Livox recently said that it has resolved the issue with manufacturing improvements, based in part on DJI’s expertise in mechanical engineering from making drones, according to a Chinese media report published last week. However, Xpeng CEO He Xiaopeng last month during an earnings call acknowledged that the company is still testing lidars from multiple suppliers and is “very open” to other choices for new models scheduled for launch over the next two years.
“With an all-round sensing performance on our cars and our production capabilities, we’re very confident that we can be complementary to some of the disadvantages of lidar technology,” He added.
Some Chinese automakers and lidar startups are also seeking overseas partners. In addition to the Robosense-Lucid hookup, Chinese legacy automaker Great Wall Motors, a manufacturing partner of BMW, has teamed up with Germany’s Ibeo as its source for lidar sensors on production cars.
The price is right
After technical barriers, lidar-enable cars will have to leap another hurdle: cost. The sensors don’t come cheap.
China’s low-cost manufacturing advantage appears to apply to lidar, with the offerings of local suppliers usually costing 80% less than international competitors, or below $1,000, French market intelligence firm Yole Développement wrote in a report published last August.
However, lidar cars don’t look cheap.
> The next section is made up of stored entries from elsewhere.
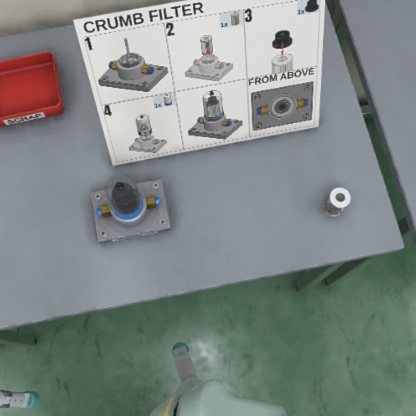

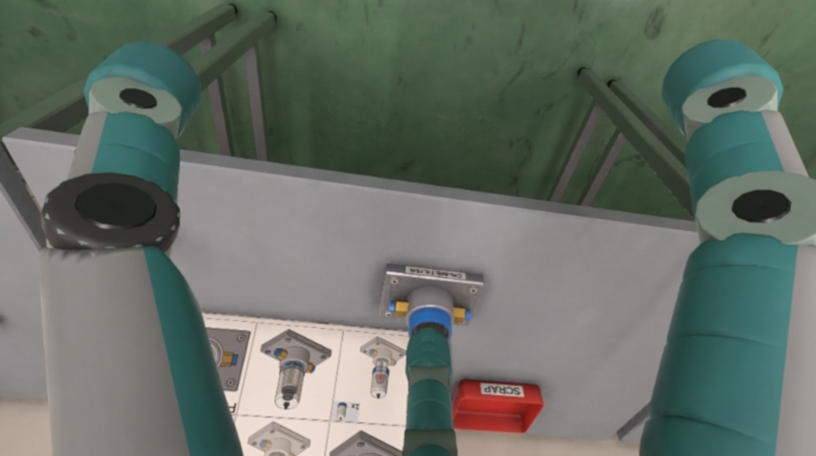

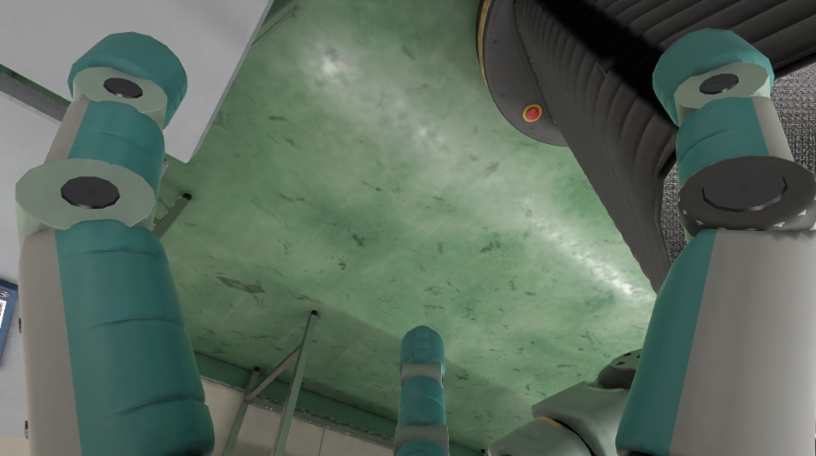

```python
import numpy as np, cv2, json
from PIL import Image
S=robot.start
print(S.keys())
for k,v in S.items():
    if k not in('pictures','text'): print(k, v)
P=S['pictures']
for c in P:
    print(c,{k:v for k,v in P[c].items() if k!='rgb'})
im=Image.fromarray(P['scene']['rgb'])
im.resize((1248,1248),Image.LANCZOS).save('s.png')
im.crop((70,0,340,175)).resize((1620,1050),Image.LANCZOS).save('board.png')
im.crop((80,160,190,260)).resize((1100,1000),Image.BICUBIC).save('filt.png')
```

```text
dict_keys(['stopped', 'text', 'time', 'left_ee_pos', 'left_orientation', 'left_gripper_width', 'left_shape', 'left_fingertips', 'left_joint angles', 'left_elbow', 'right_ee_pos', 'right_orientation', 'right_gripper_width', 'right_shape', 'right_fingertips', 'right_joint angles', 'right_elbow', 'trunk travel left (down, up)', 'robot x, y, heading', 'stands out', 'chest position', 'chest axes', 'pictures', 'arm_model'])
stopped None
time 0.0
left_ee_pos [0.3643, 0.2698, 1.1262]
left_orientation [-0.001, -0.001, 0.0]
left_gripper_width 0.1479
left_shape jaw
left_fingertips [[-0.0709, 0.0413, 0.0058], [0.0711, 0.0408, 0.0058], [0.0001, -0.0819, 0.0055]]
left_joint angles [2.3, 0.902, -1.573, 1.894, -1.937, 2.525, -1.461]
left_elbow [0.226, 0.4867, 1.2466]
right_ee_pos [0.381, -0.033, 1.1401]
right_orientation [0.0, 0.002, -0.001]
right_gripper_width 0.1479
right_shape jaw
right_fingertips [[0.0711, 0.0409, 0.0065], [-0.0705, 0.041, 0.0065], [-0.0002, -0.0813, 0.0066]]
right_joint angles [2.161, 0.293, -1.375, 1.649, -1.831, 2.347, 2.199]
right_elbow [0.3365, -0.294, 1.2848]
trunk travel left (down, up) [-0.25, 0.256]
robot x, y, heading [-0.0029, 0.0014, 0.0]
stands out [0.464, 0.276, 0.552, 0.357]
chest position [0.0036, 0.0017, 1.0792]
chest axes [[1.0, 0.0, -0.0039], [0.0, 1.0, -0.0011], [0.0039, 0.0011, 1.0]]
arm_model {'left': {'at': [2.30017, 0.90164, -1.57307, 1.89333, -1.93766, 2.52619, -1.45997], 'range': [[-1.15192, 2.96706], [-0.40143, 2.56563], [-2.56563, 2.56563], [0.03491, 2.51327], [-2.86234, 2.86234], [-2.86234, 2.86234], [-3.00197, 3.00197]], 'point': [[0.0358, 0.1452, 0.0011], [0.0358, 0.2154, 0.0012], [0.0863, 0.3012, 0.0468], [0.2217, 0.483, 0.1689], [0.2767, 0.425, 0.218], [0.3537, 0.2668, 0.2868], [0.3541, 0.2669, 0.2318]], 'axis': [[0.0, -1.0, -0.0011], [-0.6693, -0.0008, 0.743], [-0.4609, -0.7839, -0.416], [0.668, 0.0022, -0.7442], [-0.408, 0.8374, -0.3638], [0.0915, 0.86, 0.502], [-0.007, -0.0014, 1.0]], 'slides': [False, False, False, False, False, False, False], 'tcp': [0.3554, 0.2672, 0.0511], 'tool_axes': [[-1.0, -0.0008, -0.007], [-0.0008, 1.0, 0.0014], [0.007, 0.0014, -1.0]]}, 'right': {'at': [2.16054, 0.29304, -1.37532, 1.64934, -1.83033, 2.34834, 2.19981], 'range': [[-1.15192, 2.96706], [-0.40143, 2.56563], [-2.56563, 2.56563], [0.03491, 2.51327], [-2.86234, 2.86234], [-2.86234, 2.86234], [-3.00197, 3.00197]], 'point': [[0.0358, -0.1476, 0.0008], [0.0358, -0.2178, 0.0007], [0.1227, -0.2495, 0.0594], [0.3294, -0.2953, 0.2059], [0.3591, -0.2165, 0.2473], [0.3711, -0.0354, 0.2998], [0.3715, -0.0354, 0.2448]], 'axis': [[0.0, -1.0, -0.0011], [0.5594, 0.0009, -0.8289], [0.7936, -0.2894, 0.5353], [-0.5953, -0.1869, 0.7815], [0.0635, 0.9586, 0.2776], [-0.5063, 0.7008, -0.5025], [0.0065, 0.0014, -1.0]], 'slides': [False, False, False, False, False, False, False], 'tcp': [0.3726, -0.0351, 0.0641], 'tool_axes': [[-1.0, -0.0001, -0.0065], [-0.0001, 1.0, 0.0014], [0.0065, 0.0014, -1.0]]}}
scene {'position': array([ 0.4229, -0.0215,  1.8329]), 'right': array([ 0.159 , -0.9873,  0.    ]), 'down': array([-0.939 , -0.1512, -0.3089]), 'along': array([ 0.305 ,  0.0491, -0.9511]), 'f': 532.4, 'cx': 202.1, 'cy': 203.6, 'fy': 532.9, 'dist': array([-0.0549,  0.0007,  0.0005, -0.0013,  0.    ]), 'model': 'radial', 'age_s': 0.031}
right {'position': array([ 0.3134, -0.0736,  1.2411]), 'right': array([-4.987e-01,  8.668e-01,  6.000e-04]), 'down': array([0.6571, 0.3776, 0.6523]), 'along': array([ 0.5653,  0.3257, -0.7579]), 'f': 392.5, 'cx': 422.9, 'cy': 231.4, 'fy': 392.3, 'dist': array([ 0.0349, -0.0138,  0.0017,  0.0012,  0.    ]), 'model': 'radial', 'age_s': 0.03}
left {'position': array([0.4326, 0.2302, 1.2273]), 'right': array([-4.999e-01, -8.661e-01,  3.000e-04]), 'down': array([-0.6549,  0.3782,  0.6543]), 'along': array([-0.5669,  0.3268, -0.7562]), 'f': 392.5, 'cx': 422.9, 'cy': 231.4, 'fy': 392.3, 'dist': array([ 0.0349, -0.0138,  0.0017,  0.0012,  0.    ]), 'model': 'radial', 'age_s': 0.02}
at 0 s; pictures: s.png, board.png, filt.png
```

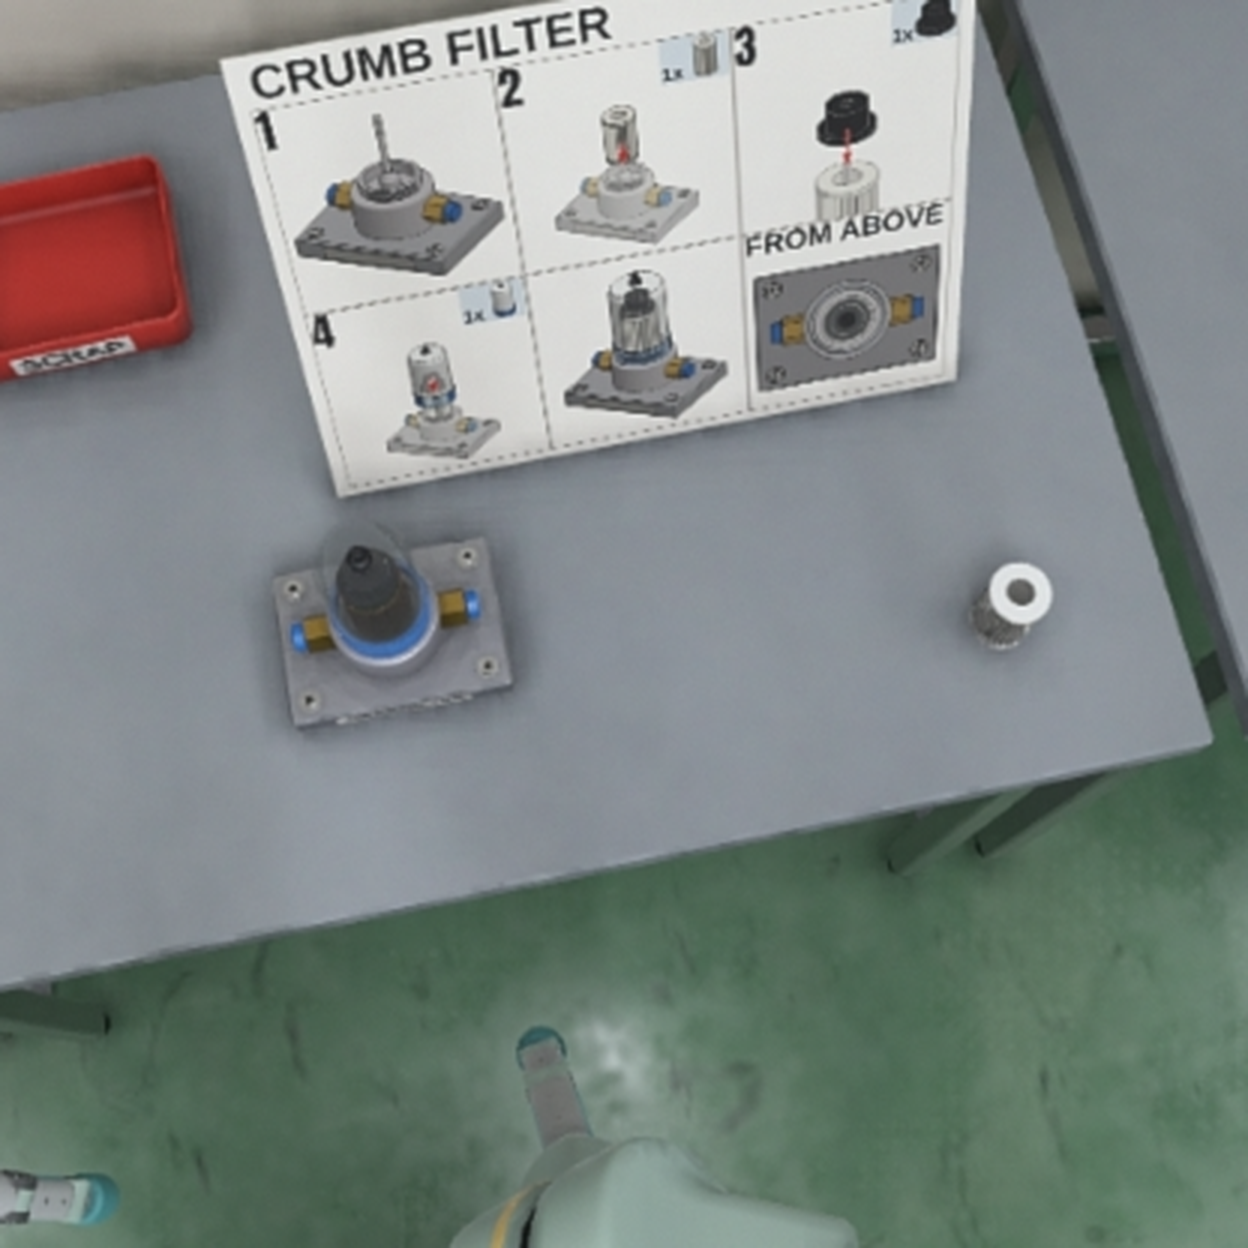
The latest premium electric sedan announced by Huawei and BAIC in April, equipped with three lidar sensors, has a starting price of RMB 388,900 ($60,785), more than 50% higher than that of Tesla’s locally-built Model 3.
R&D and onboard computing could be driving the cost. The Chinese telecom giant in April announced that it will double its annual auto R&D budget for self-driving cars to $1 billion this year, without giving a breakdown of its investments. Apart from three lidar sensors, the hardware stack of the BAIC-Huawei sedan also includes five more cameras, and five more radars than a Tesla Model 3’s. Although cameras usually take significant computing power in the vehicle, the task of combining data from multiple sensors also requires much computing power and a more complex vehicle architecture.
Mixed opinions
Not everyone agrees that AVs will need lidar. Tesla has been heavily relying on a cheaper, camera-based approach. Nissan and Baidu, are also skipping lidar, relying on cameras, radar, and ultrasonic sensors for AVs.
Most other major players, including Google’s Waymo and General Motor’s Cruise, consider lidar an essential part of developing safe autonomous cars. “Lidar sensors contribute to the redundancy and overlapping capabilities needed to build a car that operates without a driver, even in the most challenging environments,” wrote Cruise CTO Kyle Vogt in a post in 2017.
Chinese EV makers are betting on the lidar-based approach in competing against Tesla, and have gained chances to validate the technology. “At the current stage our top priority is not to secure as many contracts as possible, but to fine-tune our products and hit volume production,” (our translation) a Livox spokesperson told TechNode last month.
But lidar prices are falling. As the sensors get cheaper, the case for them looks more and more tempting. “Lidar guarantees high reliability for self-driving cars when vehicle autonomy is still in its early stage. Such redundancy is worth taking in the name of safety,” (our translation) Paul Gong, a China auto analyst at UBS, told TechNode last month.